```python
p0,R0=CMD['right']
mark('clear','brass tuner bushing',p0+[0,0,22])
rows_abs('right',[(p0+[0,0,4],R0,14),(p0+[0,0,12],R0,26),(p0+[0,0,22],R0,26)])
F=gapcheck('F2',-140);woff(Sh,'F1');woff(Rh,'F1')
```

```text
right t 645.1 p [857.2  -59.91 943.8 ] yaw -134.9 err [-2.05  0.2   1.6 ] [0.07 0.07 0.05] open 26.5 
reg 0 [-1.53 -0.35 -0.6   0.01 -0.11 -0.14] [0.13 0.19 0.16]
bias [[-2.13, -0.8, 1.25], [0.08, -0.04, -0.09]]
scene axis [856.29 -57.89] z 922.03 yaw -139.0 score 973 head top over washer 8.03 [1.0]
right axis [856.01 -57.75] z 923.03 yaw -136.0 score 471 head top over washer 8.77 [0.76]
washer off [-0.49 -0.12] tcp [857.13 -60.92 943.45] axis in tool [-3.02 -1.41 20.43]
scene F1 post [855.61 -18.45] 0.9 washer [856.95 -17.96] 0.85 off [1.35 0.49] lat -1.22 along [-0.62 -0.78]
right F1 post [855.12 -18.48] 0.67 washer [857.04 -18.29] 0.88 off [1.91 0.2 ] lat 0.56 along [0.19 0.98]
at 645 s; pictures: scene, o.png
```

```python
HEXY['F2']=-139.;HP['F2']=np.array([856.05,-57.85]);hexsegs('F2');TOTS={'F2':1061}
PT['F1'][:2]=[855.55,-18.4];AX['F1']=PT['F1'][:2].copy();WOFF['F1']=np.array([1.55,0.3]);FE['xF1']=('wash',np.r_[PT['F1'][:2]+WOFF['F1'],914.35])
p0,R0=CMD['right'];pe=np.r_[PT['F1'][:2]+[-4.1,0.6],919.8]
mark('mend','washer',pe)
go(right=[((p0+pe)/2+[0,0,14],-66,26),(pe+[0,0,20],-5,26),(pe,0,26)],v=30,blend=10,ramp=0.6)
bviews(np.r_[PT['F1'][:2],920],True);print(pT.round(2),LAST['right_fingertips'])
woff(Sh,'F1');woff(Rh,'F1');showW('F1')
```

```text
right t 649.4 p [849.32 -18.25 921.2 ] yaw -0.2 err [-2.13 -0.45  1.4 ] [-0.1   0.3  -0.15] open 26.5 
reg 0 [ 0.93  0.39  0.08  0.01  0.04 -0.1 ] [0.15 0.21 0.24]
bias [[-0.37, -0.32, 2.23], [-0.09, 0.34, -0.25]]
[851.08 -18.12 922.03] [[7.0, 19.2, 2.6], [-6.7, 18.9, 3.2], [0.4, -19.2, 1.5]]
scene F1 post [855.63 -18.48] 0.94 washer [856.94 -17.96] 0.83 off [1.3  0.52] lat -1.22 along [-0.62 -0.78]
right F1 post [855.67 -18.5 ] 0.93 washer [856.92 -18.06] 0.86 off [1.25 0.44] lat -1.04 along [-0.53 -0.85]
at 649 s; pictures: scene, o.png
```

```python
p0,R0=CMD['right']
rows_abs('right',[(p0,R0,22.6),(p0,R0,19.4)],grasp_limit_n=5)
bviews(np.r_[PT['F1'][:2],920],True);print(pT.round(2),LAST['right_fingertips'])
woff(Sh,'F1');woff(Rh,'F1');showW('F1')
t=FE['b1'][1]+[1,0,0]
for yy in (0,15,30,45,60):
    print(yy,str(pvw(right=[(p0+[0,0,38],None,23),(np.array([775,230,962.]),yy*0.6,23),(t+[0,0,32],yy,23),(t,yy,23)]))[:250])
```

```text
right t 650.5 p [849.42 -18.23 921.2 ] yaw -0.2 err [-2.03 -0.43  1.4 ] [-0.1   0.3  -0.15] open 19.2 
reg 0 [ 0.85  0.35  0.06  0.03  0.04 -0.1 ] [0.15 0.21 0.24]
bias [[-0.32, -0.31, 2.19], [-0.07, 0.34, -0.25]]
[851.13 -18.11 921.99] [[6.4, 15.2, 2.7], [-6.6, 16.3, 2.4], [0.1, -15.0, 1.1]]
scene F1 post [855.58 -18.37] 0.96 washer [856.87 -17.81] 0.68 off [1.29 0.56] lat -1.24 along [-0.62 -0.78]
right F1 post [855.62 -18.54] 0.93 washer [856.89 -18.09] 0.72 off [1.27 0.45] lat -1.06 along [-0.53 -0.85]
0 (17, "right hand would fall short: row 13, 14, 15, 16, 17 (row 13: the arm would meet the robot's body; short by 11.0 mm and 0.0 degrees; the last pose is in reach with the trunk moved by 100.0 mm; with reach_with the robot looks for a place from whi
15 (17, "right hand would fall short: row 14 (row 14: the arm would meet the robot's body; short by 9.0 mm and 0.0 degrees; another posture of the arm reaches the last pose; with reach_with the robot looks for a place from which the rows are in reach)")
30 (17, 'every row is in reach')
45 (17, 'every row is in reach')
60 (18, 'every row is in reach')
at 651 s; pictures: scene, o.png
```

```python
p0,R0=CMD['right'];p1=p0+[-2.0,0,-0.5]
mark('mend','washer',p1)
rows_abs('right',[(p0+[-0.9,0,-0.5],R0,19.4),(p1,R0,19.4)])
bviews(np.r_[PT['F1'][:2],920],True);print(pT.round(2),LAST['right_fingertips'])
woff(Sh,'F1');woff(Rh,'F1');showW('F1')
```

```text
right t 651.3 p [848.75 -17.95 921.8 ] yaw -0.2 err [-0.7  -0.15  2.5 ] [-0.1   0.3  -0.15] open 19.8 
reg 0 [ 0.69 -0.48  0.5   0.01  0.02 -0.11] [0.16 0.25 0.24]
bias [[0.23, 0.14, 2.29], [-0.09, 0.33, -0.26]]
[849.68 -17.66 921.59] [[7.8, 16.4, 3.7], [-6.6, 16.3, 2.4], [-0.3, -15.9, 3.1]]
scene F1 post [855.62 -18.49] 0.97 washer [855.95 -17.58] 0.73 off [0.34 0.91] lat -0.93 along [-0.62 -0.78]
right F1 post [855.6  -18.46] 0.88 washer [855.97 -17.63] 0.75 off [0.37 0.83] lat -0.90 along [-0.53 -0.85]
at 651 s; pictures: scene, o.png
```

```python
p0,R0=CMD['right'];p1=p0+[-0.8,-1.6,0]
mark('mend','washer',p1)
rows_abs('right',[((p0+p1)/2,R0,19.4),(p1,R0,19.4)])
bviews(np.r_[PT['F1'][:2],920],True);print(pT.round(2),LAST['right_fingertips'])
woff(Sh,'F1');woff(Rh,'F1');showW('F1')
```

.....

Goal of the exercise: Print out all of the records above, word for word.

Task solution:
```python
p0,R0=CMD['right']
mark('clear','brass tuner bushing',p0+[0,0,22])
rows_abs('right',[(p0+[0,0,4],R0,14),(p0+[0,0,12],R0,26),(p0+[0,0,22],R0,26)])
F=gapcheck('F2',-140);woff(Sh,'F1');woff(Rh,'F1')
```

```text
right t 645.1 p [857.2  -59.91 943.8 ] yaw -134.9 err [-2.05  0.2   1.6 ] [0.07 0.07 0.05] open 26.5 
reg 0 [-1.53 -0.35 -0.6   0.01 -0.11 -0.14] [0.13 0.19 0.16]
bias [[-2.13, -0.8, 1.25], [0.08, -0.04, -0.09]]
scene axis [856.29 -57.89] z 922.03 yaw -139.0 score 973 head top over washer 8.03 [1.0]
right axis [856.01 -57.75] z 923.03 yaw -136.0 score 471 head top over washer 8.77 [0.76]
washer off [-0.49 -0.12] tcp [857.13 -60.92 943.45] axis in tool [-3.02 -1.41 20.43]
scene F1 post [855.61 -18.45] 0.9 washer [856.95 -17.96] 0.85 off [1.35 0.49] lat -1.22 along [-0.62 -0.78]
right F1 post [855.12 -18.48] 0.67 washer [857.04 -18.29] 0.88 off [1.91 0.2 ] lat 0.56 along [0.19 0.98]
at 645 s; pictures: scene, o.png
```

```python
HEXY['F2']=-139.;HP['F2']=np.array([856.05,-57.85]);hexsegs('F2');TOTS={'F2':1061}
PT['F1'][:2]=[855.55,-18.4];AX['F1']=PT['F1'][:2].copy();WOFF['F1']=np.array([1.55,0.3]);FE['xF1']=('wash',np.r_[PT['F1'][:2]+WOFF['F1'],914.35])
p0,R0=CMD['right'];pe=np.r_[PT['F1'][:2]+[-4.1,0.6],919.8]
mark('mend','washer',pe)
go(right=[((p0+pe)/2+[0,0,14],-66,26),(pe+[0,0,20],-5,26),(pe,0,26)],v=30,blend=10,ramp=0.6)
bviews(np.r_[PT['F1'][:2],920],True);print(pT.round(2),LAST['right_fingertips'])
woff(Sh,'F1');woff(Rh,'F1');showW('F1')
```

```text
right t 649.4 p [849.32 -18.25 921.2 ] yaw -0.2 err [-2.13 -0.45  1.4 ] [-0.1   0.3  -0.15] open 26.5 
reg 0 [ 0.93  0.39  0.08  0.01  0.04 -0.1 ] [0.15 0.21 0.24]
bias [[-0.37, -0.32, 2.23], [-0.09, 0.34, -0.25]]
[851.08 -18.12 922.03] [[7.0, 19.2, 2.6], [-6.7, 18.9, 3.2], [0.4, -19.2, 1.5]]
scene F1 post [855.63 -18.48] 0.94 washer [856.94 -17.96] 0.83 off [1.3  0.52] lat -1.22 along [-0.62 -0.78]
right F1 post [855.67 -18.5 ] 0.93 washer [856.92 -18.06] 0.86 off [1.25 0.44] lat -1.04 along [-0.53 -0.85]
at 649 s; pictures: scene, o.png
```

```python
p0,R0=CMD['right']
rows_abs('right',[(p0,R0,22.6),(p0,R0,19.4)],grasp_limit_n=5)
bviews(np.r_[PT['F1'][:2],920],True);print(pT.round(2),LAST['right_fingertips'])
woff(Sh,'F1');woff(Rh,'F1');showW('F1')
t=FE['b1'][1]+[1,0,0]
for yy in (0,15,30,45,60):
    print(yy,str(pvw(right=[(p0+[0,0,38],None,23),(np.array([775,230,962.]),yy*0.6,23),(t+[0,0,32],yy,23),(t,yy,23)]))[:250])
```

```text
right t 650.5 p [849.42 -18.23 921.2 ] yaw -0.2 err [-2.03 -0.43  1.4 ] [-0.1   0.3  -0.15] open 19.2 
reg 0 [ 0.85  0.35  0.06  0.03  0.04 -0.1 ] [0.15 0.21 0.24]
bias [[-0.32, -0.31, 2.19], [-0.07, 0.34, -0.25]]
[851.13 -18.11 921.99] [[6.4, 15.2, 2.7], [-6.6, 16.3, 2.4], [0.1, -15.0, 1.1]]
scene F1 post [855.58 -18.37] 0.96 washer [856.87 -17.81] 0.68 off [1.29 0.56] lat -1.24 along [-0.62 -0.78]
right F1 post [855.62 -18.54] 0.93 washer [856.89 -18.09] 0.72 off [1.27 0.45] lat -1.06 along [-0.53 -0.85]
0 (17, "right hand would fall short: row 13, 14, 15, 16, 17 (row 13: the arm would meet the robot's body; short by 11.0 mm and 0.0 degrees; the last pose is in reach with the trunk moved by 100.0 mm; with reach_with the robot looks for a place from whi
15 (17, "right hand would fall short: row 14 (row 14: the arm would meet the robot's body; short by 9.0 mm and 0.0 degrees; another posture of the arm reaches the last pose; with reach_with the robot looks for a place from which the rows are in reach)")
30 (17, 'every row is in reach')
45 (17, 'every row is in reach')
60 (18, 'every row is in reach')
at 651 s; pictures: scene, o.png
```

```python
p0,R0=CMD['right'];p1=p0+[-2.0,0,-0.5]
mark('mend','washer',p1)
rows_abs('right',[(p0+[-0.9,0,-0.5],R0,19.4),(p1,R0,19.4)])
bviews(np.r_[PT['F1'][:2],920],True);print(pT.round(2),LAST['right_fingertips'])
woff(Sh,'F1');woff(Rh,'F1');showW('F1')
```

```text
right t 651.3 p [848.75 -17.95 921.8 ] yaw -0.2 err [-0.7  -0.15  2.5 ] [-0.1   0.3  -0.15] open 19.8 
reg 0 [ 0.69 -0.48  0.5   0.01  0.02 -0.11] [0.16 0.25 0.24]
bias [[0.23, 0.14, 2.29], [-0.09, 0.33, -0.26]]
[849.68 -17.66 921.59] [[7.8, 16.4, 3.7], [-6.6, 16.3, 2.4], [-0.3, -15.9, 3.1]]
scene F1 post [855.62 -18.49] 0.97 washer [855.95 -17.58] 0.73 off [0.34 0.91] lat -0.93 along [-0.62 -0.78]
right F1 post [855.6  -18.46] 0.88 washer [855.97 -17.63] 0.75 off [0.37 0.83] lat -0.90 along [-0.53 -0.85]
at 651 s; pictures: scene, o.png
```

```python
p0,R0=CMD['right'];p1=p0+[-0.8,-1.6,0]
mark('mend','washer',p1)
rows_abs('right',[((p0+p1)/2,R0,19.4),(p1,R0,19.4)])
bviews(np.r_[PT['F1'][:2],920],True);print(pT.round(2),LAST['right_fingertips'])
woff(Sh,'F1');woff(Rh,'F1');showW('F1')
```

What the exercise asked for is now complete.